Leçon 2 - La Chine et le monde depuis 1949

Introduction
Cerner: Quand? De 1949 à nos jours Qui? la Chine Quoi? a cherché à moderniser son économie et a s’affirmer comme une puissance originale Où? d’abord dans le Tiers Monde puis à l’échelle planétaire.
Problématiser : On peut donc se demander comment s’affirme la puissance chinoise depuis 1949.

I. Un embryon de puissance dans l’ombre de l’URSS 1949-1960

1. 1949 : la Chine devient communiste
La prise du pouvoir après 30 ans de guerre civile. Le 1er octobre 1949 Mao Zedong, chef du PCC, proclame la République populaire de Chine. Les nationalistes vaincus du Guomindang se réfugient sur l’île de Formose, c'est-à-dire Taïwan sous la protection des États-Unis..
Une souveraineté restaurée en Chine continentale. Pour la première fois depuis le XIXe siècle, la Chine n’est plus dominée par une puissance étrangère et l’expansion régionale lui permet de retrouver son unité territoriale avec l’invasion du Tibet et la cession de territoires frontaliers par l’URSS (mais pas la Mongolie).
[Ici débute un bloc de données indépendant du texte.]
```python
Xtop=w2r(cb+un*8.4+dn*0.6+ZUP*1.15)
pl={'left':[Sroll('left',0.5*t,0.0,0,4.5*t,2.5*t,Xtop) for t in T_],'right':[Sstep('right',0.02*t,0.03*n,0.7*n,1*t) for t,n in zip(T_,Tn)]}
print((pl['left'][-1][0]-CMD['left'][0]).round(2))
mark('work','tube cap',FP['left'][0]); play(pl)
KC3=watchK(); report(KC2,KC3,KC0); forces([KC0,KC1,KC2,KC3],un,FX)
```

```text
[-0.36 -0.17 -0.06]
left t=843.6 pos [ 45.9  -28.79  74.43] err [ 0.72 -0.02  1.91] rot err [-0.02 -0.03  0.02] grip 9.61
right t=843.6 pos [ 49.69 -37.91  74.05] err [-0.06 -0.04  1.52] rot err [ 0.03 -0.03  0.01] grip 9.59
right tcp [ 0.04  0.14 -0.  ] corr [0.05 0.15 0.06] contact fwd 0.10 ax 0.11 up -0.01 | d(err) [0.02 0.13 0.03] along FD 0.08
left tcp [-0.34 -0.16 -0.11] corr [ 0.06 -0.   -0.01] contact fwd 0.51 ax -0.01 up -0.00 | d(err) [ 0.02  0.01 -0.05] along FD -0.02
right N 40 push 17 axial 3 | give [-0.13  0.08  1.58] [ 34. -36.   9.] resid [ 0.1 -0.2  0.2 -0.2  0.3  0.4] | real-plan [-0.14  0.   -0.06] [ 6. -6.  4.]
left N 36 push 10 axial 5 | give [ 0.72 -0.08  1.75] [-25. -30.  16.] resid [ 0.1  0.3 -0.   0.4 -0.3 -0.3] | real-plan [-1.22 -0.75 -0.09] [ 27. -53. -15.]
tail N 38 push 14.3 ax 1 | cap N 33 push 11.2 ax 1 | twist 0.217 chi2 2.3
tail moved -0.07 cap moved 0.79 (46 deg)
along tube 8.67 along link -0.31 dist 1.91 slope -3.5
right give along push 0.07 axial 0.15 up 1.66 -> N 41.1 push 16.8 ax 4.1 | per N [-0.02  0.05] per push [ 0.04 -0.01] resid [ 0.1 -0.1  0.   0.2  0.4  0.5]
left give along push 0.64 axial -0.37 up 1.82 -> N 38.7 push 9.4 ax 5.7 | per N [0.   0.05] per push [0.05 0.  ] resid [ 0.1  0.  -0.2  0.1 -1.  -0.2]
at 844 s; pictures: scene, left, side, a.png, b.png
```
2. 1950 : le rapprochement avec « le grand frère soviétique »
L’isolement international. La RPC n’est pas reconnue par les grandes puissances occidentales sauf par l’URSS communiste et le Royaume-Uni qui veut conserver sa colonie de Hong Kong => Taiwan, sous protection américaine, obtient le siège au conseil permanent de l’ONU
+ L’urgence de la reconstruction économique après la guerre civile et la 2GM. Face à l’effondrement de la production agricole et industrielle les dirigeants communistes chinois n’ont aucune expérience économique, ils ont donc besoin d’aide.
=> L’alliance avec l’URSS : Mao Zedong signe en 1950 un « traité d’amitié, d’alliance et d’assistance mutuelle » avec l’URSS qui envoie des experts (militaires, ingénieurs) et la Chine adopte le modèle soviétique («La Chine de demain, c’est l’URSS d’aujourd’hui»).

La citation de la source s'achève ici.